Espagne - Musée

Un musée de Madrid retire de ses salles une momie guanche

Par Cordelia Hales · lejournaldesarts.fr

Le 26 février 2025 - 529 mots

MADRID / ESPAGNE

Cette décision s’appuie sur une charte rédigée par le ministère de la Culture concernant les musées nationaux espagnols.

Momie guanche du Musée archéologique de Madrid. © Carlos Teixidor Cadenas, 2024, CC BY 4.0
Momie guanche du Musée archéologique de Madrid.

Le Musée archéologique national de Madrid a retiré de ses salles d'exposition la célèbre momie guanche datant du XIIe-XIIIe siècles qui y était exposée depuis 2015 et l'a transférée dans ses réserves. Cette décision intervient à la suite de la publication de la « Charte d'engagement pour un traitement éthique des restes humains », rédigée par le ministère de la Culture et qui demande de retirer les restes humains présents dans les 16 musées nationaux, sauf si leur exposition est « dûment justifiée pour des raisons scientifiques ». Les musées nationaux espagnols possèdent près de 15 000 restes humains, dont la majorité se trouve dans des réserves.

La charte d’engagement se fonde en partie sur le Code de déontologie pour les musées du Conseil International des musées (ICOM), une ONG créée en 1946 dans le sillage de l’UNESCO, et stipule que les restes humains ne doivent plus être considérés comme des objets mais comme des vestiges de personnes décédées qui ont été séparés de leur contexte funéraire.

La charte publiée entend par restes humains tout ce qui peut être attribué à l'espèce Homo sapiens : corps complets ou des parties de ceux-ci, non transformés, transformés ou conservés. Cela inclut les os, personnes momifiées, tissus mous, organes, sections de tissus, embryons, fœtus, cheveux, ongles. Sont exclus les moulages de corps humains, les masques mortuaires, les enregistrements sonores de voix humaines et photographies.

La momie guanche de Madrid a été découverte en 1763-1764 lors d'une mission du capitaine d'infanterie espagnol Luis Román dans une grotte des îles Canaries à Tenerife, où de nombreuses momies étaient « enveloppées dans une peau soigneusement cousue ». Selon une étude du Musée archéologique national de Madrid, la momie exposée était celle d'un homme adulte mesurant 1,62 m, décédé à l'âge de 35-40 ans. Ses mains avaient encore leurs ongles et la momie possédait une dentition complète.

Le Musée archéologique national de Madrid a déclaré qu'il était de sa responsabilité « d'essayer de créer les meilleures conditions possibles pour que les générations futures puissent continuer à admirer cet héritage guanche, en tenant compte du respect que méritent les restes d'une personne qui, en des temps lointains, était intégrée dans cette société ».
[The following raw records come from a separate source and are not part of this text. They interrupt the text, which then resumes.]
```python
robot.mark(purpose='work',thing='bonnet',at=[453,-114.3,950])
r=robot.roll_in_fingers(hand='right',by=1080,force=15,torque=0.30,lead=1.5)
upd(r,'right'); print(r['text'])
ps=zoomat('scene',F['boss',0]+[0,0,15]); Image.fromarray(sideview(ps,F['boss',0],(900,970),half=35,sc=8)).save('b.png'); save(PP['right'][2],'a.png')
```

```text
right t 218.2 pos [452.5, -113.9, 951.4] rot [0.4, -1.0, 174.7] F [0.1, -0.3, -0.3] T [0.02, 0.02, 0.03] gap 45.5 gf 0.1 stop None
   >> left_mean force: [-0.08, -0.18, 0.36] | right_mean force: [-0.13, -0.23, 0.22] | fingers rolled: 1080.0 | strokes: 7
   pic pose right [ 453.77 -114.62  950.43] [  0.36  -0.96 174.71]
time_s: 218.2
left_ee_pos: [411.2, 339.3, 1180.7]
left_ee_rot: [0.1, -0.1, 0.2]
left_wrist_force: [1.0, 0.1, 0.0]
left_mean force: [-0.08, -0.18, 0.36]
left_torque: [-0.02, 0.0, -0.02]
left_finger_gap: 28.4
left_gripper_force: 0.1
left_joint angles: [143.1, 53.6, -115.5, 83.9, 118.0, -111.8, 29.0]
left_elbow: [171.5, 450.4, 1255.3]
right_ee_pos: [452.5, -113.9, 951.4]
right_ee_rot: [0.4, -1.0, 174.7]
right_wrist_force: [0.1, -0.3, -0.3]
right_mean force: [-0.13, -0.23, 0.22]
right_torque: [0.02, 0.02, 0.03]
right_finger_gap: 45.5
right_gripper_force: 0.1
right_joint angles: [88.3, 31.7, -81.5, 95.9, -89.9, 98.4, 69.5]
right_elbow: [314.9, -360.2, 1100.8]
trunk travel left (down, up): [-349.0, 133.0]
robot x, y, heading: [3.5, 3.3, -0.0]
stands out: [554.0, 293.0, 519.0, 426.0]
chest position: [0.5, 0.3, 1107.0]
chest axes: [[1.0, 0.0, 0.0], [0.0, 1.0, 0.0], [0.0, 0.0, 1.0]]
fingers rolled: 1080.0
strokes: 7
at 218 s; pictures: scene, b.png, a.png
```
Bien que la Charte pour le traitement éthique des restes humains ne s'applique pas aux musées privés espagnols, elle reste fortement recommandée, ce qui pourrait poser problème à certaines institutions : notamment le Museo de las Momias à Quinto, dont la collection se résume à 15 momies des XVIIIe et XIXe siècles. Le musée s'est toutefois défendu en déclarant que les momies étaient exposées et contextualisées dans le respect de la dignité humaine.

En France, une loi a été votée en 2023 sur la restitution des restes humains des collections publiques, dont environ 25 000 se trouvent au Musée de l'Homme à Paris. Cette loi est toutefois soumise à certaines conditions. Les demandes de restitution doivent être faites au nom d'un groupe humain qui vit encore dans le pays et dont la culture est donc encore active. Cela ne s'applique toutefois qu'aux personnes décédées après l'an 1500 et la restitution ne peut être effectuée qu'à des fins funéraires.